O HDL e o LDL são duas das lipoproteínas mais famosas do corpo. Eles são taxadas de anjo e demônio nos programas matinais de saúde e em campanhas de prevenção a problemas cardíacos. O motivo é simples: toda a gordura que o HDL tira do sangue, o LDL põe lá de volta.

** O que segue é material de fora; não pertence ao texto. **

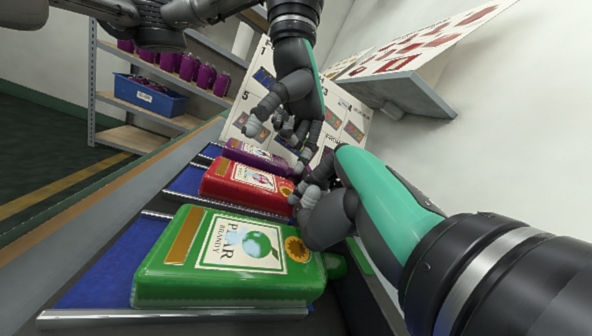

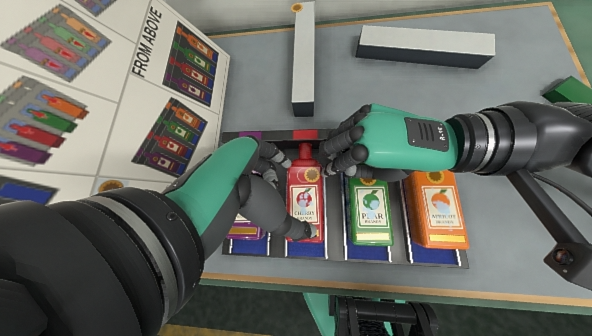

É como se uma empresa de ônibus sem noção estivesse despejando passageiros roliços sem dó nem piedade em um terminal de transferência, e outra viação, menor, não tivesse veículos suficientes para tirar todo mundo dali e levar para outro lugar. Uma hora, a quantidade de passageiros aumenta tanto que a multidão trava as escadas e ninguém mais consegue andar. A artéria entope, causando um infarto do miocárdio (se acontece no coração) ou um AVC (se acontece no cérebro).
Os mutantes
O LDL é, portanto, um inimigo do corpo em grandes concentrações. O HDL, por outro lado, ajuda nosso sistema circulatório. Acontece que o LDL pode passar por processos como oxidação ou lipólise e sair transformado em uma versão ainda mais maligna, eletronegativa, já mencionada lá em cima. Ela é chamada de LDL- (assim mesmo, com o sinal de “menos”).

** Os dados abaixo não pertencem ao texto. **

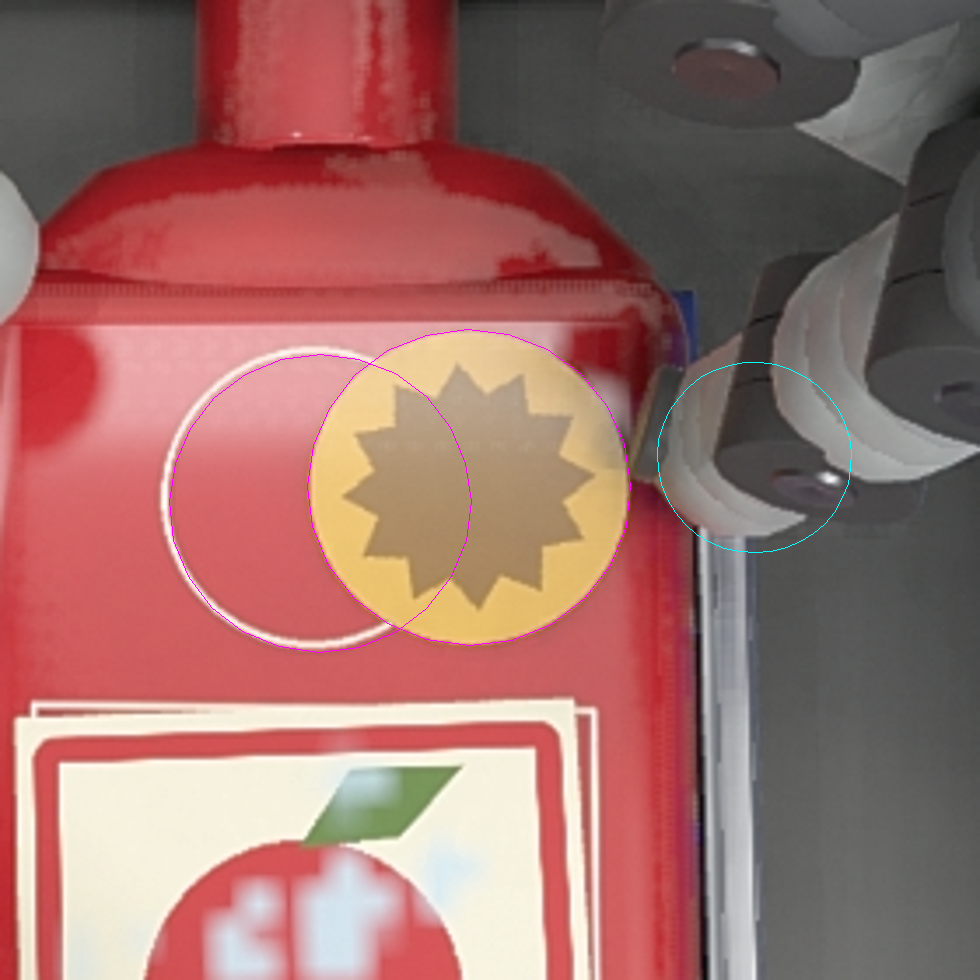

Nosso sistema imunológico sabe que o LDL é do mal, então, quando ele percebe que sua concentração no sangue está alta, ele envia células chamadas macrófagos para dar um jeito na situação. O macrófago não tem frescura e fagocita o LDL ruim. Se ele comer um versão eletronegativa da proteína, porém, não sairá incólume: o LDL- é digno dos piores violões, e irá destruí-lo por dentro, transformando-o em uma aberração chamada “célula espumosa”. Ele morre, se desintegra e seus fragmentos grudam na placa de gordura que está se formando nas paredes das artérias, aumentando sua espessura. Ou seja: o corpo do encanador ajuda a entupir o cano.

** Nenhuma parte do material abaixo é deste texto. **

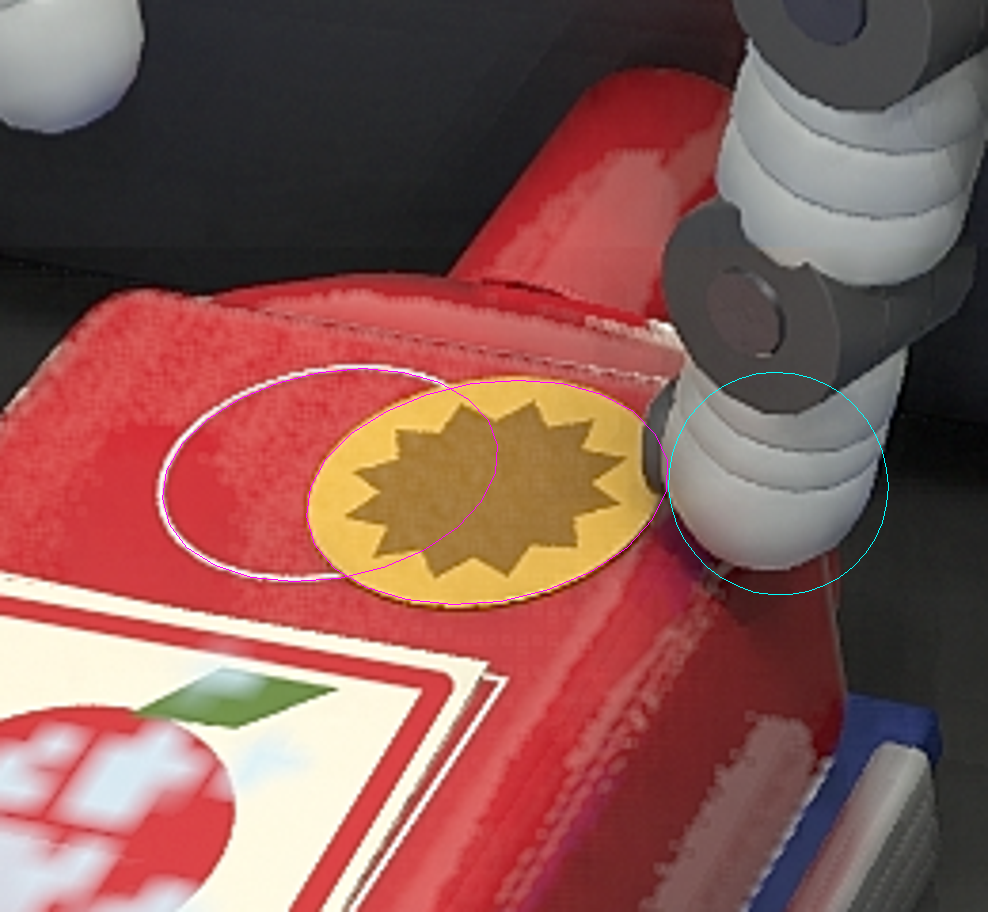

A equipe da Faculdade de Ciências Farmacêuticas (FCF) da USP sabia que o LDL- era um vilão ardiloso, e criou um tipo especial de anticorpo para encontrá-lo na corrente sanguínea — algo essencial, já que exames tradicionais não conseguem identificá-lo. Deu certo: o anticorpo grudou no LDL-. E aí veio o problema.
“Quando o anticorpo completo está ligado à LDL eletronegativa, eles formam o que chamamos de imunocomplexo”, explica a pesquisadora. “Nesse imunocomplexo, uma porção específica do anticorpo, chamada Fc, está exposta e acaba sendo reconhecida pelos macrófagos.” Em outras palavras, o macrófago engole o LDL do mesmo jeito, e o anticorpo não passa de um agradável tempero para o almoço.
A solução dos pesquisadores brasileiros foi tirar a parte “identificável” do anticorpo, ou seja, tirar a parte que o torna apetitoso para o macrófago faminto. Essa versão reduzida é chamada de scFv. O scFv é muito mais frágil que um anticorpo normal e circula menos tempo na sangue, o que diminui sua eficiência.
“O scFv é muito menos do que o anticorpo completo e por isso acaba circulando por menos tempo no sangue”, explica Abdalla. “Daí surgiu a ideia de conjugar esse fragmento do anticorpo, o scFv, a
nanocápsulas (que na verdade são um tipo de nanopartícula)”. Dessa forma, Abdalla impediu que o macrófago engolisse o anticorpo e, em uma tacada só, ainda aumentou o tempo que ele passa na circulação. Anticorpos blindados na linha de frente contra o colesterol.